Eno.322 Type-R

14日目

結局のところ。
奇跡を求める『目的』は僕の生存意欲と直結してしまったわけだから。
誰かに何を言われたとて、止まるものではなかったね。
ネヌの気持ちは一生解らない。嘘。千年くらいしたら解るかも。
それにしたって自己満足と責められる言葉が苦手だ。
そもそも生存欲求からならる本能から逸脱した自発的な行動なんて
全部自己を満足させるためのものだろう。
自身すらも満足のしない行動に身を捧げるなんて、そっちのほうがよっぽど不健全だ。


やりたいこと、やれたかな。
やっておきたいことは、やれただろうか。
料理を作った。美味しいものを作った。
人と喋った。もう少し下らない話もしたかった。
誰かと食事を分け合いたかった。これは出来なかったね。
ネヌと話をしてみたかった。凄く凄く拗れた。
イザヤと仲良くなりたかった。これは判定が難しいね。
手紙を書いてみたかった。

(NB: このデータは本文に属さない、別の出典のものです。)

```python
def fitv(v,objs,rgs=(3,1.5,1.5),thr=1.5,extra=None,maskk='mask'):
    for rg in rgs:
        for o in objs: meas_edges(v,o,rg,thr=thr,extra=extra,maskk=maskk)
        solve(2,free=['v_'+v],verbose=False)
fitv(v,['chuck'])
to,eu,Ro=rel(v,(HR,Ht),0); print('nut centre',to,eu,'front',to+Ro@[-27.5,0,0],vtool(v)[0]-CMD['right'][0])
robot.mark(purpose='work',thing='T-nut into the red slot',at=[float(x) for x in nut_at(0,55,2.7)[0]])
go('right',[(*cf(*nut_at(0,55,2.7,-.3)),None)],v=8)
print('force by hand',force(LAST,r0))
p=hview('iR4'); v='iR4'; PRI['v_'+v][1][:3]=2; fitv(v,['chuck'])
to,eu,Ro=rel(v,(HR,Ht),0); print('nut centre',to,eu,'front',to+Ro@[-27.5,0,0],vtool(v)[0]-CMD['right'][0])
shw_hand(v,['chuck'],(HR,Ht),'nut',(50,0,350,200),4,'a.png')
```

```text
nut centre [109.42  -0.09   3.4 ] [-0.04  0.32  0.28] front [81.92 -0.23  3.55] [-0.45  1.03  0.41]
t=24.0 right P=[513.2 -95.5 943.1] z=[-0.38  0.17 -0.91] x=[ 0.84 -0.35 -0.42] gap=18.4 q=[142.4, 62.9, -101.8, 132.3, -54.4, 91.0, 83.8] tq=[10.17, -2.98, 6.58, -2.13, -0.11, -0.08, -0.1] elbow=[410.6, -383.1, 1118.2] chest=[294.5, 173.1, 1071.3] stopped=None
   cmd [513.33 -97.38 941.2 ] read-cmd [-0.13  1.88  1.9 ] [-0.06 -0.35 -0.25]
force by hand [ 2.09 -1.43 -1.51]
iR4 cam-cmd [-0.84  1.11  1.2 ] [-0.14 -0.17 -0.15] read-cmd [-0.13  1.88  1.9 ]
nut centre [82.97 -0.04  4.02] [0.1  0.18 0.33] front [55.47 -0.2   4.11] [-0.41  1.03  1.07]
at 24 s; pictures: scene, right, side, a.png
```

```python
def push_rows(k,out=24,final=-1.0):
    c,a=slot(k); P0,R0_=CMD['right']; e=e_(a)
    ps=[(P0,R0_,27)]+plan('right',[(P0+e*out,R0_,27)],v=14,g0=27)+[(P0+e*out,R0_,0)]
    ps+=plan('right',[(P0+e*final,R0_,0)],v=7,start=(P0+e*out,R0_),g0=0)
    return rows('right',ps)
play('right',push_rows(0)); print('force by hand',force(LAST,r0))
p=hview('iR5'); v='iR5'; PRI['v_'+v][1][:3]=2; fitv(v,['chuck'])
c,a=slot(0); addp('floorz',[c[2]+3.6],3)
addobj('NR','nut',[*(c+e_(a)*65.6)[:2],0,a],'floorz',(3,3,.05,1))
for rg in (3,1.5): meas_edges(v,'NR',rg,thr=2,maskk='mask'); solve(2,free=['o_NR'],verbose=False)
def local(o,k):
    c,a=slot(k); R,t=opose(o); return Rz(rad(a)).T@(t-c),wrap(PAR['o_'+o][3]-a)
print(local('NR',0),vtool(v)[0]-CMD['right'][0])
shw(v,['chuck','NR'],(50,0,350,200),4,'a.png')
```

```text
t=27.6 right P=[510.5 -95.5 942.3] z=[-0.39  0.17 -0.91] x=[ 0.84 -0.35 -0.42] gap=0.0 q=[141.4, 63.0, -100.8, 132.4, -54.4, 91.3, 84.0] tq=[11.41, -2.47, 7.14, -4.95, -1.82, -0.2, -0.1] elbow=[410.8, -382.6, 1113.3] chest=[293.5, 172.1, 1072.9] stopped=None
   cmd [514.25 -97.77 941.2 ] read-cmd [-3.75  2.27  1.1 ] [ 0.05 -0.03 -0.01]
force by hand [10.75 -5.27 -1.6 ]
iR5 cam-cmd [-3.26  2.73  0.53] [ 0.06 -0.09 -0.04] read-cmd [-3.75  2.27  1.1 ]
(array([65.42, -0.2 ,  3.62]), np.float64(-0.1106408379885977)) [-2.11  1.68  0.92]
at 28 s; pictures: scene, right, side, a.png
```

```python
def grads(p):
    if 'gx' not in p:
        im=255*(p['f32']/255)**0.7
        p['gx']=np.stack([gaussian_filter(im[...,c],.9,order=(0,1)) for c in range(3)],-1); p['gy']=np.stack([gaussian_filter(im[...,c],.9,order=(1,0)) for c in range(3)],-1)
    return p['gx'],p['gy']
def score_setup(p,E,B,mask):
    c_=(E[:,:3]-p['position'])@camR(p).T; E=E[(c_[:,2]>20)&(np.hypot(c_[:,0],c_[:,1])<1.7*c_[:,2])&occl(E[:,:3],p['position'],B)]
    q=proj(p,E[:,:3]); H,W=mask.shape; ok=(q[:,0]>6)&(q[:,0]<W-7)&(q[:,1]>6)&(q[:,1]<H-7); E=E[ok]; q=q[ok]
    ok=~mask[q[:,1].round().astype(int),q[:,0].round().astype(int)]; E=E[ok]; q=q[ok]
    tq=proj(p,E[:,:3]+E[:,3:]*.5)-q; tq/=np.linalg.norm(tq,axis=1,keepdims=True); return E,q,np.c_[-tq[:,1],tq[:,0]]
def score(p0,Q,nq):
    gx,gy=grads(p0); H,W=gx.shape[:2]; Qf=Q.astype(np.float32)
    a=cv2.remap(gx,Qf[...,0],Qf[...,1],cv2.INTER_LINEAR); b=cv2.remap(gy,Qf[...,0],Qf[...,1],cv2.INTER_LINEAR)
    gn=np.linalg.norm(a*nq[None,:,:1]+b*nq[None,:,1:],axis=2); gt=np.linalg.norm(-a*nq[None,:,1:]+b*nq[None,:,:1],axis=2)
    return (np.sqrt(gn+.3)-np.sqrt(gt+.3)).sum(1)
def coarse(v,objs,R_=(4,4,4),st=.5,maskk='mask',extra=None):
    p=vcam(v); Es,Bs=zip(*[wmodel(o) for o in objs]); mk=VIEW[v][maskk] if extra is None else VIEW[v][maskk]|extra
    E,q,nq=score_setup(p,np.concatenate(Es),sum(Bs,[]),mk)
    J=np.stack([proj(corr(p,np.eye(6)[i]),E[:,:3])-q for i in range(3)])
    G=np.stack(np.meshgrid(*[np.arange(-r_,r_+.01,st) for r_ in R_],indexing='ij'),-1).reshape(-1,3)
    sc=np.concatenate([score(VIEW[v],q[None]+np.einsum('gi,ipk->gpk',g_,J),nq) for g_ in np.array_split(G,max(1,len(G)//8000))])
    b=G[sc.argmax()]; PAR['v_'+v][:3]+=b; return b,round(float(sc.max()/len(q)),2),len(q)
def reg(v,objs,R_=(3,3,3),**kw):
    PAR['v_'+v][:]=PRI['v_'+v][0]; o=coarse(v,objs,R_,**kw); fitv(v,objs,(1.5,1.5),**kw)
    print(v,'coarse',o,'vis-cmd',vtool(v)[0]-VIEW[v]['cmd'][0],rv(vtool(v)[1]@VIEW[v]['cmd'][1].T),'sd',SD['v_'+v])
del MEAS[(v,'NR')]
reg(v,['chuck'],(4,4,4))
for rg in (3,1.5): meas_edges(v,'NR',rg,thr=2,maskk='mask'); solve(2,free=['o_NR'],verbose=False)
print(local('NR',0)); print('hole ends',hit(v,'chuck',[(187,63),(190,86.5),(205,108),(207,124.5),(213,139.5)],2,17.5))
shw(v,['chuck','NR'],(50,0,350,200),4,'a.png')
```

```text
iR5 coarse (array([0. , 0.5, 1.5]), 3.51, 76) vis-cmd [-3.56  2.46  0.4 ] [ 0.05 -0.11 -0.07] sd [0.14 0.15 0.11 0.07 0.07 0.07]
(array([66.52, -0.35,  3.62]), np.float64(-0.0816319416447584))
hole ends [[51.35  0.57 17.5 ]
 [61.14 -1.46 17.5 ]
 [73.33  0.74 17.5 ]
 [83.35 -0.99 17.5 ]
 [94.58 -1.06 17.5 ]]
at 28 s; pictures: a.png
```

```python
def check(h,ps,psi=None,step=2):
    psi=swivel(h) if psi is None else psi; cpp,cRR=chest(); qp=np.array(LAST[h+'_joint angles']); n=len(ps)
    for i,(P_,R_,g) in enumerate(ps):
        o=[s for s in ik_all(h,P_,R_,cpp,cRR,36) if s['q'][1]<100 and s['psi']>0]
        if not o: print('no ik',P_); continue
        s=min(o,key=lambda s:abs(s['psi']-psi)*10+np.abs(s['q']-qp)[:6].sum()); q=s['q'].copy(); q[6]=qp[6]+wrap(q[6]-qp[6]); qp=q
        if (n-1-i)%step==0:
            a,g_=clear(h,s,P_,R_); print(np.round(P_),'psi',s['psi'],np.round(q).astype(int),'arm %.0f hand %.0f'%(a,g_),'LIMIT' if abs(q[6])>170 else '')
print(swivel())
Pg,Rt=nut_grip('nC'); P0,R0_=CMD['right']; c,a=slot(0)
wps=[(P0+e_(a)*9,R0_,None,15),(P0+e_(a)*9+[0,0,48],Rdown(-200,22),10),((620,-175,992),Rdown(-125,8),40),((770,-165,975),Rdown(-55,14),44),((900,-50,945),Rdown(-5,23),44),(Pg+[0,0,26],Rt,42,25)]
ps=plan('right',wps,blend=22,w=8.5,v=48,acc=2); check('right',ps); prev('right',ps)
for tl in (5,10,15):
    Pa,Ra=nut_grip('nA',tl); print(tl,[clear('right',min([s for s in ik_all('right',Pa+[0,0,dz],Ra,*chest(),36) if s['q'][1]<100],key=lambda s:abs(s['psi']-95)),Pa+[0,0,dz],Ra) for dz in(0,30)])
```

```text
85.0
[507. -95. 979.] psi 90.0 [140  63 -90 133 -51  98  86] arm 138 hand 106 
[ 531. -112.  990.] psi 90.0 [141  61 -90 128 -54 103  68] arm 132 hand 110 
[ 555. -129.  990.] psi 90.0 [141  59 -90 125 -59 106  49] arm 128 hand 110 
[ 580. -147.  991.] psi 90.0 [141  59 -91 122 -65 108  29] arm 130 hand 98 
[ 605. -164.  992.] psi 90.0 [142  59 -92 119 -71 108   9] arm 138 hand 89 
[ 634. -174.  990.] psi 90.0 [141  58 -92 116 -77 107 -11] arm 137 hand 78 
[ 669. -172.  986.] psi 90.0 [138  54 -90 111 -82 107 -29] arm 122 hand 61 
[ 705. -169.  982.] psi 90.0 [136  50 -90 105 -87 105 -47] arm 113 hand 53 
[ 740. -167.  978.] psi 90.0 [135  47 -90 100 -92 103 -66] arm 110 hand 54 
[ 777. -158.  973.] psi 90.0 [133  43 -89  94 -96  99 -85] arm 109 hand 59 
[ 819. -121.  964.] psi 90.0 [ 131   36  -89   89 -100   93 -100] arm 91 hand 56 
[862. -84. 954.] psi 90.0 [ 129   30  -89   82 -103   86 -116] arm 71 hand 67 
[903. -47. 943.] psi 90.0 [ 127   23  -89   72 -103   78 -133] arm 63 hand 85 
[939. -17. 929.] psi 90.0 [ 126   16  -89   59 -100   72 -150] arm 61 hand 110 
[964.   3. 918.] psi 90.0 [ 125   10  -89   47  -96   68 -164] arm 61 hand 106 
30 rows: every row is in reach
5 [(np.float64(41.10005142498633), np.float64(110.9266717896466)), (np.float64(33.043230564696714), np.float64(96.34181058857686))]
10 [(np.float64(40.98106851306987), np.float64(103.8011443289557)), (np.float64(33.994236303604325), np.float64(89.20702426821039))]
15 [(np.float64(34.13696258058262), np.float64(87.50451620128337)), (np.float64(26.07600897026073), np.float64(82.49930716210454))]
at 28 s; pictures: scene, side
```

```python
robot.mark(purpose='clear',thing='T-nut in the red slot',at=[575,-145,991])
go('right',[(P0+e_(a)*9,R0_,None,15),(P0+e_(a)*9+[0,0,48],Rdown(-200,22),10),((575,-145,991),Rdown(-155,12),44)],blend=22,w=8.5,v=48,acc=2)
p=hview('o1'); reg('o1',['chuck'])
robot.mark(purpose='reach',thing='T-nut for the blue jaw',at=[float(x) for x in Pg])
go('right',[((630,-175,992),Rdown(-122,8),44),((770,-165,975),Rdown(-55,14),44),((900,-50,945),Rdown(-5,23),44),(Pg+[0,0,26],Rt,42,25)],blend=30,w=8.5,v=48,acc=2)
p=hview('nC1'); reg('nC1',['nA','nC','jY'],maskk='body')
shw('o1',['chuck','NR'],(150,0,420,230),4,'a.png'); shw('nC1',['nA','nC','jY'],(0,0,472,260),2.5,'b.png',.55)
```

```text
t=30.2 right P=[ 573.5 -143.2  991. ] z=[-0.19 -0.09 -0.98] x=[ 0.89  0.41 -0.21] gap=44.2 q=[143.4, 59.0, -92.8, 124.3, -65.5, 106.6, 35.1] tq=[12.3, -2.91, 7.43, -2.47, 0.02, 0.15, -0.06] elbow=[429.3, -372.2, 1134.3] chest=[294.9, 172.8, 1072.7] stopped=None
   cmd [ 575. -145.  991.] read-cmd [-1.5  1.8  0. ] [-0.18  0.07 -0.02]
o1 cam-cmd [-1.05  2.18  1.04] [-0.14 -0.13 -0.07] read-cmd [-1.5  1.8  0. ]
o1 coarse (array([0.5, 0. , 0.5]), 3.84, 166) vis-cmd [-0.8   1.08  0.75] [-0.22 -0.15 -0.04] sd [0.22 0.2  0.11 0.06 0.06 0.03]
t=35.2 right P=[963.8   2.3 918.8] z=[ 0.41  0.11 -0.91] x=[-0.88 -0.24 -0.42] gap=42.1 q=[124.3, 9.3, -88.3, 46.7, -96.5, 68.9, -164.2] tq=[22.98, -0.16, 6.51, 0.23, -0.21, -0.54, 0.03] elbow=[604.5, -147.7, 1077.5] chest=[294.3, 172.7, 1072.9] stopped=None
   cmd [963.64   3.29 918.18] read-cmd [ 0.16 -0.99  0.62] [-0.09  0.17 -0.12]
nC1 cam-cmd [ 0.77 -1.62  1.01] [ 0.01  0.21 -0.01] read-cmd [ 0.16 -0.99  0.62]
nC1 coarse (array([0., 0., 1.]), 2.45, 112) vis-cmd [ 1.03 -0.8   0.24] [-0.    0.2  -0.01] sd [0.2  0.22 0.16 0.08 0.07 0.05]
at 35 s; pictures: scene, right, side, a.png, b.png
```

これはこっそり砂浜から流した。
皆でそろって船に乗って脱出したかった。多分叶うと願っている。
後は皆揃って船の上で穏やかに過ごしたかったけどこれは多分無理


イザヤが言っていたが、僕に宿る衝動は呪いなんだろう。
間違いなくシュパーズがその身をかけて宿した呪いだ。
めでたく250年かけて拗らせる、なんだかすごい事になってしまったが、今の君が見ればどう思うかな。
馬鹿にして笑い飛ばしてくれるだろうか。


船に乗って脱出して、適当な海域に降りたら船を買おう。
素人が作成した奴じゃなくて、ちゃんとしたの。
流石にオリジナルも船の制作にまでは関わらなかったしね。
その為にもう少しばかりあとで海賊船にある財宝を漁ろうかな。
どれだけ長いか解らないが、待ち受けているのは船旅だ。
永遠に近い道程かもしれない。
きっと誰の記憶にも残らないだろう。
きっとモモとしての僕はそれで終えるだろう。
結果が結びつくのを、今から既に願ってやまない。
……イザヤから渡された御守りがあるんだ、ワンチャン通らないかな。


ただ……君たちの中に僅かに残るであろう『桃』は、
気の良くて優しい隣人で在りたかったが。
多分気の利かない最悪のクソ自己満足野郎になってる気がする。


――僕が残念だとおもうのは、そこだけだ。


まあ、なんだってどうだって関係ないものだ。
もう君たちと二度と会う事もないだろう。
だから解らないままで構わないし、理解してくれとも言わない。


ともかく、モモとしての短い日々は、これでおしまい。
きっとこの記録も、じきに島と共に沈んでいくのだろう。